Most CI plans exclude pre-existing critical illnesses, but some may offer coverage after a specific waiting period based on the insurer’s terms.
If your diagnostic reports and other required documents are in order, insurers process the claim after verification and release the lump sum payout as per their standard turnaround timelines.
You can enjoy the following benefits when you invest in a critical illness cover in health insurance:
A critical illness cover provides a lump sum payout that offers financial support at the time of a serious diagnosis.
The lump sum amount helps you manage essential expenses and financial commitments even if your ability to earn reduces during treatment and recovery.
Critical illness premiums are often affordable at younger ages, though they may increase with age and health risks.
Coverage for major illnesses ensures you can seek timely treatment and expert medical care without delaying decisions due to cost concerns.
Premiums paid for critical illness policies are eligible for deductions under Section 80D, up to ₹25,000 for individuals below 60 and ₹50,000 for senior citizens. This limit is shared with other health insurance premiums.
Even though you have a medical insurance family, it is a good idea to invest in a critical illness cover as well for the following reasons:
• Standard health insurance does not provide a lump sum payout for critical illnesses unless a CI rider is added. A CI plan gives a fixed lump sum that can support you during a major diagnosis.
• Traditional health insurance typically reimburses hospitalisation and treatment costs only. A critical illness cover helps you manage non-medical financial commitments as well, such as children’s education, loan repayments and household expenses during recovery.
Keep these points in mind before choosing health insurance with critical illness cover:
• Read the inclusions and exclusions thoroughly.
• Select a plan offering coverage for maximum critical illnesses.
• Always calculate your sum insured carefully, so that it covers your treatment costs and other financial commitments.
• Invest in a plan with a low waiting period and survival period.
• Compare various plans, their terms, coverage and claim settlement ratio to choose the one that best suits you.
The claim submission procedures for claiming coverage under a critical illness cover are:
• Collect all relevant documents needed.
• Fill out the claim form of your insurer and submit your claims along with your medical reports.
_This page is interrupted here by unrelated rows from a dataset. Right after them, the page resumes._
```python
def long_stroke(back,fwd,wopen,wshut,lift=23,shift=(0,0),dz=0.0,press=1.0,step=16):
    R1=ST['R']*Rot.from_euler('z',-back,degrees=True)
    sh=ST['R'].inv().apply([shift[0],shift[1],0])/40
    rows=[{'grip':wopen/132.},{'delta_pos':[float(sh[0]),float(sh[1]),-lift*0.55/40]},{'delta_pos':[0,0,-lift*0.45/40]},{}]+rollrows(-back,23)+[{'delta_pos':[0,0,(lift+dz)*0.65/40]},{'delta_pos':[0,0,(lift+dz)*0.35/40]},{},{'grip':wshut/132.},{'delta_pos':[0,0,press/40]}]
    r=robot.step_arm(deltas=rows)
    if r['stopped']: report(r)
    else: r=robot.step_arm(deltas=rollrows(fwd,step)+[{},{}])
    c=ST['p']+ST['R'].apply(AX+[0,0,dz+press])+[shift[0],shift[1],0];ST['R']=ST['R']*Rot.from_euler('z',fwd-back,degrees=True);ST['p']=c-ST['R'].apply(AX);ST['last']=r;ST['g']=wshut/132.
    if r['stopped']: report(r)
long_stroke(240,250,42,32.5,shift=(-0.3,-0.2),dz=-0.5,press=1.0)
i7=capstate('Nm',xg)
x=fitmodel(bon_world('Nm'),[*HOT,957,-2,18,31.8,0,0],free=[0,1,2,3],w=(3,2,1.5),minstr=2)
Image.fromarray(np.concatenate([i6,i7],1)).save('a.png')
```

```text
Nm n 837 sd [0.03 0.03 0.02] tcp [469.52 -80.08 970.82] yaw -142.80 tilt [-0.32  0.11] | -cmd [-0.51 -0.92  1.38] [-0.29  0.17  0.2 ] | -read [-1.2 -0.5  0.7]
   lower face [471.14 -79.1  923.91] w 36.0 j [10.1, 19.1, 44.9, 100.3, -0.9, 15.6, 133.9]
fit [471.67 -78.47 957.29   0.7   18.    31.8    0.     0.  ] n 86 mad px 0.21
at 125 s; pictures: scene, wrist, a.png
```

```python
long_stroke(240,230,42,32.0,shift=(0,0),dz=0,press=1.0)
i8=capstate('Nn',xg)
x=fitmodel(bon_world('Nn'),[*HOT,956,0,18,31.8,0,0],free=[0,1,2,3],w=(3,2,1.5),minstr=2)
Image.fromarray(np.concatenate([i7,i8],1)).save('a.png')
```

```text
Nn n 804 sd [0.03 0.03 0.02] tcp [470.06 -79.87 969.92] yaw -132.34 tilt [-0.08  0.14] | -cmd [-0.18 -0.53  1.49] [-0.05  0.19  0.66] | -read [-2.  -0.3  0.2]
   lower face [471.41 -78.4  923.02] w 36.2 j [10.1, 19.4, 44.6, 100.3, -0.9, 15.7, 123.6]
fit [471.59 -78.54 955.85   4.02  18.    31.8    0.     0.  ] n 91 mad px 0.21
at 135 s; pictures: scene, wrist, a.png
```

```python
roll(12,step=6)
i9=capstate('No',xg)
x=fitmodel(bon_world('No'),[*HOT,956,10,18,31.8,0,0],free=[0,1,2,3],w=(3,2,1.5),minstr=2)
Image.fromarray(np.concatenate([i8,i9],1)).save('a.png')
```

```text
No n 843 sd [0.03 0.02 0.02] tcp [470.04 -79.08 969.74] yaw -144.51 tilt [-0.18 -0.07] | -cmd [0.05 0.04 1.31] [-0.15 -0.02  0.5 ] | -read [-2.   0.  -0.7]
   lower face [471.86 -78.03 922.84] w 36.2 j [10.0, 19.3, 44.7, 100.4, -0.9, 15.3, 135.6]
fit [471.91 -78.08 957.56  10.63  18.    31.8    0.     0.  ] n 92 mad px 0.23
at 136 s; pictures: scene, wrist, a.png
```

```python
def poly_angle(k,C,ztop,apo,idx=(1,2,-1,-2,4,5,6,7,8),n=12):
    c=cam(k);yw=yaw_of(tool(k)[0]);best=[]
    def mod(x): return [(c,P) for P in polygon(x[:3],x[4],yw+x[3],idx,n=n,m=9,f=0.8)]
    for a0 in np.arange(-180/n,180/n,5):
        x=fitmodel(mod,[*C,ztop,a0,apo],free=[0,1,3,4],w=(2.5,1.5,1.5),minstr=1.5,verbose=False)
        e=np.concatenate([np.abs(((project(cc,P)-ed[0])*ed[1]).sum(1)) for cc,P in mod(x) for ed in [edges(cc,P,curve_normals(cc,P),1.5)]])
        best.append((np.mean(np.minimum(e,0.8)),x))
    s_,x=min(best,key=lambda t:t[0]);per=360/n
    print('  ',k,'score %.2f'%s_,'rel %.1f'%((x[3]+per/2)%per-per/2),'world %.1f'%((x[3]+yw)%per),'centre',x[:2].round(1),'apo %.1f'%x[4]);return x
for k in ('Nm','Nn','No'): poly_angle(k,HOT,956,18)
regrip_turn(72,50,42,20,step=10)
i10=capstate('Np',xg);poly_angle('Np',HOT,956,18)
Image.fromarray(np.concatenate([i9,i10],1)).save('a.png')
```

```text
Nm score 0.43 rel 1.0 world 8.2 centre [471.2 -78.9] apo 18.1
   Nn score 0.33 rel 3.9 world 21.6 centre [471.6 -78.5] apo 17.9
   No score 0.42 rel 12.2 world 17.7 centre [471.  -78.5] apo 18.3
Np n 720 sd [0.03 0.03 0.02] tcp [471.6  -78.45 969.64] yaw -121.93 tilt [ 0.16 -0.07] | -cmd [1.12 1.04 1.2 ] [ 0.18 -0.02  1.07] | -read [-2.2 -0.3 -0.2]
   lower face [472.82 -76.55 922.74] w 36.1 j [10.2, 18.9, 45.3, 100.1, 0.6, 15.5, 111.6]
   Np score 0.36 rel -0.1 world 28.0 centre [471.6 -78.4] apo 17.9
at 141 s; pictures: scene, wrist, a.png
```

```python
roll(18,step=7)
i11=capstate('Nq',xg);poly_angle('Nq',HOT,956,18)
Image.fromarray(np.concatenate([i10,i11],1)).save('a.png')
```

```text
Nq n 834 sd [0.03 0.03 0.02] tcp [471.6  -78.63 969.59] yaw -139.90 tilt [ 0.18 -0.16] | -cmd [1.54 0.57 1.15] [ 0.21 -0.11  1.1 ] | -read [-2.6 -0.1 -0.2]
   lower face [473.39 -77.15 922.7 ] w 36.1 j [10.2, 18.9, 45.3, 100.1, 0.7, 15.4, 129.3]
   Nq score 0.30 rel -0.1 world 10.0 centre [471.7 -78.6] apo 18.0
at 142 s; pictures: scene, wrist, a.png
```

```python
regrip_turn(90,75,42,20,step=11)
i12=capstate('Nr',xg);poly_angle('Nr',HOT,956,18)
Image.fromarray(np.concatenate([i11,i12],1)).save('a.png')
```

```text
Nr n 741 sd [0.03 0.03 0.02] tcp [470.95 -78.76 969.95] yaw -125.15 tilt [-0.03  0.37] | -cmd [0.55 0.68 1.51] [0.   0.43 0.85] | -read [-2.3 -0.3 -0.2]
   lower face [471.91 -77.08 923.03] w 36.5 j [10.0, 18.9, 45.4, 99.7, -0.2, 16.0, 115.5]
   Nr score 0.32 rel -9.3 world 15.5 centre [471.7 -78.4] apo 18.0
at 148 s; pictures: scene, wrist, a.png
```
• The insurer checks your submission details thoroughly.
• Based on the authenticity of your details, your claims can be approved or rejected.
• If approved, the insurer releases a lump sum payout for your critical ailment treatment.
• If rejected, the insurer sends back the documents to you with the reasons for rejection.
To avoid rejection of claims, ensure you submit all these documents properly at the time of filing your claims:
• Claim form filled with valid details
• Diagnostic reports
• Doctor’s prescription
• Hospitalisation documents, if approved by the doctor
• Any other specific document as requested by your insurer
Conclusion
A critical illness plan is more than just another insurance policy; it’s a financial cushion that lets you focus on recovery instead of worrying about expenses. And with the convenience of buying health insurance online, it’s easier than ever to compare plans, understand coverage and choose a policy that fits your needs. Whether or not you have a family history of major illnesses, having a lump-sum safety net can protect your long-term goals, savings and family’s stability during a health crisis.
Disclaimer: The above information is for illustrative purposes only. For more details, please refer to the policy wordings and prospectus before concluding the sales.